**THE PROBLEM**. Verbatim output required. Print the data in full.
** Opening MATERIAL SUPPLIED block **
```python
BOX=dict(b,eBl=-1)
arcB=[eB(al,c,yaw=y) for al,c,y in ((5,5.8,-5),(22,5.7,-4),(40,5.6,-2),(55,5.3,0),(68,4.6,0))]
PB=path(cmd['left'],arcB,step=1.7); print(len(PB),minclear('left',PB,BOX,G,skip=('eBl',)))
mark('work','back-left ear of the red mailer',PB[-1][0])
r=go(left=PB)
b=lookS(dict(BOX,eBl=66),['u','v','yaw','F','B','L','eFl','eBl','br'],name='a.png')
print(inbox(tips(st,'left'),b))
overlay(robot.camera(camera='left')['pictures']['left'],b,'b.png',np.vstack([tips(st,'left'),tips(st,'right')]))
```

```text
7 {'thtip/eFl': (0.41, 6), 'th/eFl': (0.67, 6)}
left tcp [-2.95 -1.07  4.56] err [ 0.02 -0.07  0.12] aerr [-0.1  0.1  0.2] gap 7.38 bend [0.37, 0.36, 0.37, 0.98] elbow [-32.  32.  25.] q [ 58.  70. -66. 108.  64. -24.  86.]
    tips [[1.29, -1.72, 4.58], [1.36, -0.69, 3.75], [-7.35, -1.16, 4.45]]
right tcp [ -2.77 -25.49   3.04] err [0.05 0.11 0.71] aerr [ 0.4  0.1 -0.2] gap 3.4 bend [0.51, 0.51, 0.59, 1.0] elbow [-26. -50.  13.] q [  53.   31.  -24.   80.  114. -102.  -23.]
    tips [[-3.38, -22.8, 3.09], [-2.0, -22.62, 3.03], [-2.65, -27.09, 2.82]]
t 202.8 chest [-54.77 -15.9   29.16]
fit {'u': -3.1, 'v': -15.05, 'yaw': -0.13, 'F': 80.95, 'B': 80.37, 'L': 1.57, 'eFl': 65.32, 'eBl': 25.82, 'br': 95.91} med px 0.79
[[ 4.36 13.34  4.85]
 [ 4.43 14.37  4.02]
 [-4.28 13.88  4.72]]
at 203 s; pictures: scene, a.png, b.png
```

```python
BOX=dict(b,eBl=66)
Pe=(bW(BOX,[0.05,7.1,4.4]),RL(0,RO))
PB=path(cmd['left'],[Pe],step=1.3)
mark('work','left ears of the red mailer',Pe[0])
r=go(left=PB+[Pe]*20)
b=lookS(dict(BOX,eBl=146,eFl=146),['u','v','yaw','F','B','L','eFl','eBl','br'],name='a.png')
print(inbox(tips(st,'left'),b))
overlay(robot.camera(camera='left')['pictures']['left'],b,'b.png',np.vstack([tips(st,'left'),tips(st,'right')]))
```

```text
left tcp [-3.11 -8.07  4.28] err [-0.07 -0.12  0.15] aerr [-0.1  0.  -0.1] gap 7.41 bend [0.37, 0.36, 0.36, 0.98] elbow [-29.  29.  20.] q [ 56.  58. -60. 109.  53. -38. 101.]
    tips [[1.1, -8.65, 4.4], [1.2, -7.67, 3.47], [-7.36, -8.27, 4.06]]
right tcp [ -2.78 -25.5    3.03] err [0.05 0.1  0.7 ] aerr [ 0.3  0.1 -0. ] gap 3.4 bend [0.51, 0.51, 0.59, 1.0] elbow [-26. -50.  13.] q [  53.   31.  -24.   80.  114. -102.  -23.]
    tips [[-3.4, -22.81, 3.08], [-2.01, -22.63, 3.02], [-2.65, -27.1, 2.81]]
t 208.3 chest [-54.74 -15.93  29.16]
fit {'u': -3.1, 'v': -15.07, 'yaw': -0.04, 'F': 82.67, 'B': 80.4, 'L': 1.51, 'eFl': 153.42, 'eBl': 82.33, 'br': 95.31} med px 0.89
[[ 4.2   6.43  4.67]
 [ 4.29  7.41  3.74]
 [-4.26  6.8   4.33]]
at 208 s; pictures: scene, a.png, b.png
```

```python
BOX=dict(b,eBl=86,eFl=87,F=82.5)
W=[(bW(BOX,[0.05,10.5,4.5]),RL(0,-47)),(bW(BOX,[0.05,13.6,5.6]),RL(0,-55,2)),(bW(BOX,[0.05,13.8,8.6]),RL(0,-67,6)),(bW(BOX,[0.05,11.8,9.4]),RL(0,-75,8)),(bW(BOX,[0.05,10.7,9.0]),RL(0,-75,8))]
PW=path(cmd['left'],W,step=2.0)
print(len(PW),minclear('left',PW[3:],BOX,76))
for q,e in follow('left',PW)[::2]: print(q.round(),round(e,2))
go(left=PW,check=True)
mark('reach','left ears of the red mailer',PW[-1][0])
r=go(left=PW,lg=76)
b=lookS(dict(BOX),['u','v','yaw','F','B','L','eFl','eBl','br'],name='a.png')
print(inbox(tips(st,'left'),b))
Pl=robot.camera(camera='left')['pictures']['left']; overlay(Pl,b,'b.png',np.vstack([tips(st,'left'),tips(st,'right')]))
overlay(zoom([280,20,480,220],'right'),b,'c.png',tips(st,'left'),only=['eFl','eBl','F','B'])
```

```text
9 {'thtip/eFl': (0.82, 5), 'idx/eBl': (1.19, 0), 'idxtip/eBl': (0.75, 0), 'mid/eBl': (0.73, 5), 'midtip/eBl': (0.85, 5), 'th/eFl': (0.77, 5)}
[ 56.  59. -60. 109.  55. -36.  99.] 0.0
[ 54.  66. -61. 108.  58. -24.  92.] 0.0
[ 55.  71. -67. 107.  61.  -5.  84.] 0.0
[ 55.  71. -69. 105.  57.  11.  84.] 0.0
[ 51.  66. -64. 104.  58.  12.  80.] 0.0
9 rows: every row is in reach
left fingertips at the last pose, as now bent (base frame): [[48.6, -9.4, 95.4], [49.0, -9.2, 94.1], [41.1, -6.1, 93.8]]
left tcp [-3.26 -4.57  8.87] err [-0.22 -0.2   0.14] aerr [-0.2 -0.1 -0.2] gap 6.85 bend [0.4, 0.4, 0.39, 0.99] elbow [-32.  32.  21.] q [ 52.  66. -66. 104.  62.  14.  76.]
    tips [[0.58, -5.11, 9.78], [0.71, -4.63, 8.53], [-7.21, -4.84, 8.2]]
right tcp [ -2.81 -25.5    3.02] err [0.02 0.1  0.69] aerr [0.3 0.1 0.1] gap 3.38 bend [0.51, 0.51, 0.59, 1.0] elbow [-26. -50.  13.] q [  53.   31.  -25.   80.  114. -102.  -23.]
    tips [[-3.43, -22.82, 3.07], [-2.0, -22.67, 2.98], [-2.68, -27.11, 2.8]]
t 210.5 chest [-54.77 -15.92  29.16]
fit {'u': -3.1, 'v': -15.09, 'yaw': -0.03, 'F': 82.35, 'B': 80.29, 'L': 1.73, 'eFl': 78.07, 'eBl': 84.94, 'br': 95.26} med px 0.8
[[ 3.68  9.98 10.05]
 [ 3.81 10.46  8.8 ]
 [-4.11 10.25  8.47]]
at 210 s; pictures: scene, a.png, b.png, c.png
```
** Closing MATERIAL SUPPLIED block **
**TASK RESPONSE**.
```python
BOX=dict(b,eBl=-1)
arcB=[eB(al,c,yaw=y) for al,c,y in ((5,5.8,-5),(22,5.7,-4),(40,5.6,-2),(55,5.3,0),(68,4.6,0))]
PB=path(cmd['left'],arcB,step=1.7); print(len(PB),minclear('left',PB,BOX,G,skip=('eBl',)))
mark('work','back-left ear of the red mailer',PB[-1][0])
r=go(left=PB)
b=lookS(dict(BOX,eBl=66),['u','v','yaw','F','B','L','eFl','eBl','br'],name='a.png')
print(inbox(tips(st,'left'),b))
overlay(robot.camera(camera='left')['pictures']['left'],b,'b.png',np.vstack([tips(st,'left'),tips(st,'right')]))
```

```text
7 {'thtip/eFl': (0.41, 6), 'th/eFl': (0.67, 6)}
left tcp [-2.95 -1.07  4.56] err [ 0.02 -0.07  0.12] aerr [-0.1  0.1  0.2] gap 7.38 bend [0.37, 0.36, 0.37, 0.98] elbow [-32.  32.  25.] q [ 58.  70. -66. 108.  64. -24.  86.]
    tips [[1.29, -1.72, 4.58], [1.36, -0.69, 3.75], [-7.35, -1.16, 4.45]]
right tcp [ -2.77 -25.49   3.04] err [0.05 0.11 0.71] aerr [ 0.4  0.1 -0.2] gap 3.4 bend [0.51, 0.51, 0.59, 1.0] elbow [-26. -50.  13.] q [  53.   31.  -24.   80.  114. -102.  -23.]
    tips [[-3.38, -22.8, 3.09], [-2.0, -22.62, 3.03], [-2.65, -27.09, 2.82]]
t 202.8 chest [-54.77 -15.9   29.16]
fit {'u': -3.1, 'v': -15.05, 'yaw': -0.13, 'F': 80.95, 'B': 80.37, 'L': 1.57, 'eFl': 65.32, 'eBl': 25.82, 'br': 95.91} med px 0.79
[[ 4.36 13.34  4.85]
 [ 4.43 14.37  4.02]
 [-4.28 13.88  4.72]]
at 203 s; pictures: scene, a.png, b.png
```

```python
BOX=dict(b,eBl=66)
Pe=(bW(BOX,[0.05,7.1,4.4]),RL(0,RO))
PB=path(cmd['left'],[Pe],step=1.3)
mark('work','left ears of the red mailer',Pe[0])
r=go(left=PB+[Pe]*20)
b=lookS(dict(BOX,eBl=146,eFl=146),['u','v','yaw','F','B','L','eFl','eBl','br'],name='a.png')
print(inbox(tips(st,'left'),b))
overlay(robot.camera(camera='left')['pictures']['left'],b,'b.png',np.vstack([tips(st,'left'),tips(st,'right')]))
```

```text
left tcp [-3.11 -8.07  4.28] err [-0.07 -0.12  0.15] aerr [-0.1  0.  -0.1] gap 7.41 bend [0.37, 0.36, 0.36, 0.98] elbow [-29.  29.  20.] q [ 56.  58. -60. 109.  53. -38. 101.]
    tips [[1.1, -8.65, 4.4], [1.2, -7.67, 3.47], [-7.36, -8.27, 4.06]]
right tcp [ -2.78 -25.5    3.03] err [0.05 0.1  0.7 ] aerr [ 0.3  0.1 -0. ] gap 3.4 bend [0.51, 0.51, 0.59, 1.0] elbow [-26. -50.  13.] q [  53.   31.  -24.   80.  114. -102.  -23.]
    tips [[-3.4, -22.81, 3.08], [-2.01, -22.63, 3.02], [-2.65, -27.1, 2.81]]
t 208.3 chest [-54.74 -15.93  29.16]
fit {'u': -3.1, 'v': -15.07, 'yaw': -0.04, 'F': 82.67, 'B': 80.4, 'L': 1.51, 'eFl': 153.42, 'eBl': 82.33, 'br': 95.31} med px 0.89
[[ 4.2   6.43  4.67]
 [ 4.29  7.41  3.74]
 [-4.26  6.8   4.33]]
at 208 s; pictures: scene, a.png, b.png
```

```python
BOX=dict(b,eBl=86,eFl=87,F=82.5)
W=[(bW(BOX,[0.05,10.5,4.5]),RL(0,-47)),(bW(BOX,[0.05,13.6,5.6]),RL(0,-55,2)),(bW(BOX,[0.05,13.8,8.6]),RL(0,-67,6)),(bW(BOX,[0.05,11.8,9.4]),RL(0,-75,8)),(bW(BOX,[0.05,10.7,9.0]),RL(0,-75,8))]
PW=path(cmd['left'],W,step=2.0)
print(len(PW),minclear('left',PW[3:],BOX,76))
for q,e in follow('left',PW)[::2]: print(q.round(),round(e,2))
go(left=PW,check=True)
mark('reach','left ears of the red mailer',PW[-1][0])
r=go(left=PW,lg=76)
b=lookS(dict(BOX),['u','v','yaw','F','B','L','eFl','eBl','br'],name='a.png')
print(inbox(tips(st,'left'),b))
Pl=robot.camera(camera='left')['pictures']['left']; overlay(Pl,b,'b.png',np.vstack([tips(st,'left'),tips(st,'right')]))
overlay(zoom([280,20,480,220],'right'),b,'c.png',tips(st,'left'),only=['eFl','eBl','F','B'])
```

```text
9 {'thtip/eFl': (0.82, 5), 'idx/eBl': (1.19, 0), 'idxtip/eBl': (0.75, 0), 'mid/eBl': (0.73, 5), 'midtip/eBl': (0.85, 5), 'th/eFl': (0.77, 5)}
[ 56.  59. -60. 109.  55. -36.  99.] 0.0
[ 54.  66. -61. 108.  58. -24.  92.] 0.0
[ 55.  71. -67. 107.  61.  -5.  84.] 0.0
[ 55.  71. -69. 105.  57.  11.  84.] 0.0
[ 51.  66. -64. 104.  58.  12.  80.] 0.0
9 rows: every row is in reach
left fingertips at the last pose, as now bent (base frame): [[48.6, -9.4, 95.4], [49.0, -9.2, 94.1], [41.1, -6.1, 93.8]]
left tcp [-3.26 -4.57  8.87] err [-0.22 -0.2   0.14] aerr [-0.2 -0.1 -0.2] gap 6.85 bend [0.4, 0.4, 0.39, 0.99] elbow [-32.  32.  21.] q [ 52.  66. -66. 104.  62.  14.  76.]
    tips [[0.58, -5.11, 9.78], [0.71, -4.63, 8.53], [-7.21, -4.84, 8.2]]
right tcp [ -2.81 -25.5    3.02] err [0.02 0.1  0.69] aerr [0.3 0.1 0.1] gap 3.38 bend [0.51, 0.51, 0.59, 1.0] elbow [-26. -50.  13.] q [  53.   31.  -25.   80.  114. -102.  -23.]
    tips [[-3.43, -22.82, 3.07], [-2.0, -22.67, 2.98], [-2.68, -27.11, 2.8]]
t 210.5 chest [-54.77 -15.92  29.16]
fit {'u': -3.1, 'v': -15.09, 'yaw': -0.03, 'F': 82.35, 'B': 80.29, 'L': 1.73, 'eFl': 78.07, 'eBl': 84.94, 'br': 95.26} med px 0.8
[[ 3.68  9.98 10.05]
 [ 3.81 10.46  8.8 ]
 [-4.11 10.25  8.47]]
at 210 s; pictures: scene, a.png, b.png, c.png
```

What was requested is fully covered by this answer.